Mary Berry’s banana with lemon drizzle cake recipe

Mary Berry’s

  • lemon drizzle cake adds banana for an extra
  • fruity flavour INGREDIENTS 175g butter, softened, plus more for the tin 175g caster sugar 3 eggs 300g self-raising flour 2 level tsp baking powder
  • 2 ripe bananas, peeled and mashed
  • Grated zest of 1/2 lemon
  • 2 tbsp milk
  • Juice of 1 lemon
  • 100g granulated sugar


  1. Pre-heat the oven to 180C/160C fan/Gas 5. Line the base of a 20cm deep round cake tin and butter the sides.Measure the cake ingredients into a big blending bowl. Mix together till smooth utilizing a hand-mixer, or beat by hand. Pour into the lined tin and level the top.Bake in the preheated oven for about 45-50 minutes, up until light golden brown. Test with a skewer to see if the cake is cooked through; if the skewer comes out tidy, the cake is cooked. Leave to cool off a little, then remove from the tin.Make the topping by mixing together the active ingredients in a bowl. Put over the warm cake and expanded to the edges. Leave to become totally cold before slicing.The cake can be made and iced approximately 48 hours ahead and kept in a dry sealed container. It likewise freezes well, iced or un-iced. From ‘One Step Ahead ‘by Mary Berry(Quadrille, ₤ 20)Traditional lemon drizzle dish from Telegraph reader, Pam Daniels Telegraph reader Pam Daniels’ recipe is ideal for newbie bakers Credit: Stephen Harris INGREDIENTS 125g soft margarine/butter 175g caster sugar 175g self raising flour 1 tsp baking powder 2 large free-range eggs 1 big or 2 small lemons- grated rind of 65ml milk 3 tablespoon granulated sugar Juice of lemonsused for rind METHOD Grease and line a 1kg loaf tin Preheat

oven to 180C/160C fan/gas mark 4. Location all cake components into a food mill and mix until actually smooth and rather runny, or mix by hand. Put cake mixture into the ready loaf tin and bake in the preheated oven for 45-50 minutes.Meanwhile, make the lemon syrup.

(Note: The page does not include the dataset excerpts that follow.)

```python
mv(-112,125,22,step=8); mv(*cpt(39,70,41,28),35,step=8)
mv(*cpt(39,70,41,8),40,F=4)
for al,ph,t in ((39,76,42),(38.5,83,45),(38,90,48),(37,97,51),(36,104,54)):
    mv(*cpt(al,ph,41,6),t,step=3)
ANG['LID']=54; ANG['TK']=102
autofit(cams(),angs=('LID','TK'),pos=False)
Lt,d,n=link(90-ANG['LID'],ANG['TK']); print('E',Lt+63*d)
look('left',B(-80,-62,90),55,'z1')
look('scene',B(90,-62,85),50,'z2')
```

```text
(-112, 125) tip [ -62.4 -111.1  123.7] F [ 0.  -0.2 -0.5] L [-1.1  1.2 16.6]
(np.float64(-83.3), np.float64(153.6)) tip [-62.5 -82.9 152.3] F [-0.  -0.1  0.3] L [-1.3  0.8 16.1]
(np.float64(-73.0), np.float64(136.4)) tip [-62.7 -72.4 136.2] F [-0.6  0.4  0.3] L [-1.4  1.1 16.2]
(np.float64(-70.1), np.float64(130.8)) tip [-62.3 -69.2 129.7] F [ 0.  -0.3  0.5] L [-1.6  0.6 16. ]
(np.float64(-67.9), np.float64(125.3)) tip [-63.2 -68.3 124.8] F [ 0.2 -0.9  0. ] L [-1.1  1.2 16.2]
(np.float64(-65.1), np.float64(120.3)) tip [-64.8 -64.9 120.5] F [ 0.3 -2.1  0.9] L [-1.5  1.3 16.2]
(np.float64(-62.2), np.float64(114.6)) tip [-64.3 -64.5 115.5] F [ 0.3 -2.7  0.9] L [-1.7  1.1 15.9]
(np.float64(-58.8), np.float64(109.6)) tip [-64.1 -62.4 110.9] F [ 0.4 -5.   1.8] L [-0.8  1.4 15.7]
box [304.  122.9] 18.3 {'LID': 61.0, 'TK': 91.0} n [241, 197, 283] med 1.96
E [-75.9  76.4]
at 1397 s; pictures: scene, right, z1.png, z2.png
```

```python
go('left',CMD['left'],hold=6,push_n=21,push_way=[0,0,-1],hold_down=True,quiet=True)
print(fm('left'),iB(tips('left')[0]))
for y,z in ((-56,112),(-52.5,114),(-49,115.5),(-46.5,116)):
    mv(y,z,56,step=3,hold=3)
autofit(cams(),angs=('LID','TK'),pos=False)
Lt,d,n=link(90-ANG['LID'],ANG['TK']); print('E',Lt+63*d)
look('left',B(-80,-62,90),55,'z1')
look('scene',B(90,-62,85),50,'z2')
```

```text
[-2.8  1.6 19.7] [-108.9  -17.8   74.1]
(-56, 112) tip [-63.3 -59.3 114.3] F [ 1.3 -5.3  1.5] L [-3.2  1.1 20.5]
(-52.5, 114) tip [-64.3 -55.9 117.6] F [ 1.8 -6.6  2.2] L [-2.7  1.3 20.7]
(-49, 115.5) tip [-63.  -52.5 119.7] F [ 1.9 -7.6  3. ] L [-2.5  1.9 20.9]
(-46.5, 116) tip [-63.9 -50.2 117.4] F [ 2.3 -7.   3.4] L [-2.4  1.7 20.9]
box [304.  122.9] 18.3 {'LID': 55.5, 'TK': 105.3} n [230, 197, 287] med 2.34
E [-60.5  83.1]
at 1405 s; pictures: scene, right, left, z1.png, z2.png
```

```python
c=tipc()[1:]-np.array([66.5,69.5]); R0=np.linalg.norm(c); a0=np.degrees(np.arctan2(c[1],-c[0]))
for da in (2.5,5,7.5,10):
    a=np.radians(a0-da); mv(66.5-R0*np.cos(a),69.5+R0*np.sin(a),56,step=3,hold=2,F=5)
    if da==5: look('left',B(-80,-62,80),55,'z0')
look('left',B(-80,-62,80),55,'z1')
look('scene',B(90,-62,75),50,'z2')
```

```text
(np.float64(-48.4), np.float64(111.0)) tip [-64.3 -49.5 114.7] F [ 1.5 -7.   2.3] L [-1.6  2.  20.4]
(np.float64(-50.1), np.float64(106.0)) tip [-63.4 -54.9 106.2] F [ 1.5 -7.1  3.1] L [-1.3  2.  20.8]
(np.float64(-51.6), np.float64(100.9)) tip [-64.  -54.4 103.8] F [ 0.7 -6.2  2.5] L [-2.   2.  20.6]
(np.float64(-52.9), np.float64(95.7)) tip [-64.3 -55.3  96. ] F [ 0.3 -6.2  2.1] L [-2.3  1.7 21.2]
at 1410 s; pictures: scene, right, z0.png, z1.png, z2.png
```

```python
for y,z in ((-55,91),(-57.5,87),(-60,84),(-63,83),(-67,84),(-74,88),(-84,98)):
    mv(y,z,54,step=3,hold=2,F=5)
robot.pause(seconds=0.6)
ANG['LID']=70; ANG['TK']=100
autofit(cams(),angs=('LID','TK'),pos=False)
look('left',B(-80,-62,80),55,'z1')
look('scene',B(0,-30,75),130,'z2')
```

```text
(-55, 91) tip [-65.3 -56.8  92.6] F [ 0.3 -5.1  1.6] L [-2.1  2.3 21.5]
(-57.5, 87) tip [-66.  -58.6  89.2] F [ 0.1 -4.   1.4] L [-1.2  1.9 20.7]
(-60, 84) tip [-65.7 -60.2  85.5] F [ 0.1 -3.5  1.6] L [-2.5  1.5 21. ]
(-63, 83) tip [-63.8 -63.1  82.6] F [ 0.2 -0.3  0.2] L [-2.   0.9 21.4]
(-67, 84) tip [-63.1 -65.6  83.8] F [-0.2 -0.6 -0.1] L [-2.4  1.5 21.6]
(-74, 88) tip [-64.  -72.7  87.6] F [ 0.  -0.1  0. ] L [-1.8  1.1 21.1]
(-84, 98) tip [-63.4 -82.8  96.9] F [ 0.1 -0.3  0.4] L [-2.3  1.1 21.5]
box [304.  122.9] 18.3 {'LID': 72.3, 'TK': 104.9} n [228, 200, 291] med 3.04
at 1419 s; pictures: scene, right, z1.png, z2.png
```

  • Liquify the granulated sugar in the lemon juice.When the cooking time is up
  • , test that the cake is done by pressing a metal skewer into the centre.
  • If it comes out clean, it’s done!While the cake is still in the tin, place it onto a cooling rack.Pierce the cake all over with the skewer and spoon the lemon syrup all over the cake up until you have utilized all the syrup-it will go all over however do not stress, as it will set when it is cold.Leave the cake in the tin until it is quite cold before turning out.Rose Prince’s dairy-free lemon drizzle cake This lemon drizzle cake uses goat butter, making it perfect for those with lactose intolerance Credit: Andrew Crowley INGREDIENTS 115g goat’s butter, softened 225g caster sugar 4 egg yolks, beaten 4 egg whites
  • 175g self-raising flour, sorted 55g plain flour 1/2 level tsp baking powder Grated enthusiasm and juice of 2( unwaxed or scrubbed) lemons 55g fresh goat’s curd cheese blended with 30g caster sugar Zest of 1 lemon 150g caster sugar, soaked in a pan with the juice of 1 lemon (2 tbsp), then boiled for 2 minutes Bonus caster

    sugar to end up APPROACH Grease 2 x 20cm cake

  • tins, then line with baking paper.Preheat the oven to 180C/Gas 4(170C if utilizing a fan oven). Cream the butter and sugar, whisking tillextremely white and fluffy.Whisk in the egg yolks, scraping down the

    sides of the bowl with a spatula.Sift in the flours with the baking

  • powder, then fold into the cake batter with the lemon enthusiasm and juice, utilizing a metal spoon.Whisk the
  • egg whites in a separate bowl till you have stiff white foam
  • ; stir one tablespoon into the mix then fold in the rest, so as not to break down the foam too much.Divide the batter
    • in between the prepared cake tins.Put the cakes in the oven– they will collapse
    • into slightly bumpy batter before rising again. Bake for about 30 minutes, up until company to the touch. Get rid of from the oven, end up onto a rack
    • . Enable to totally cool previously filling and glazing.Fill the cakes with the goat’s curd mix and grated over the enthusiasm of the lemon.Drizzle the cooled
    • glaze over the leading cake then spread with additional caster sugar to complete.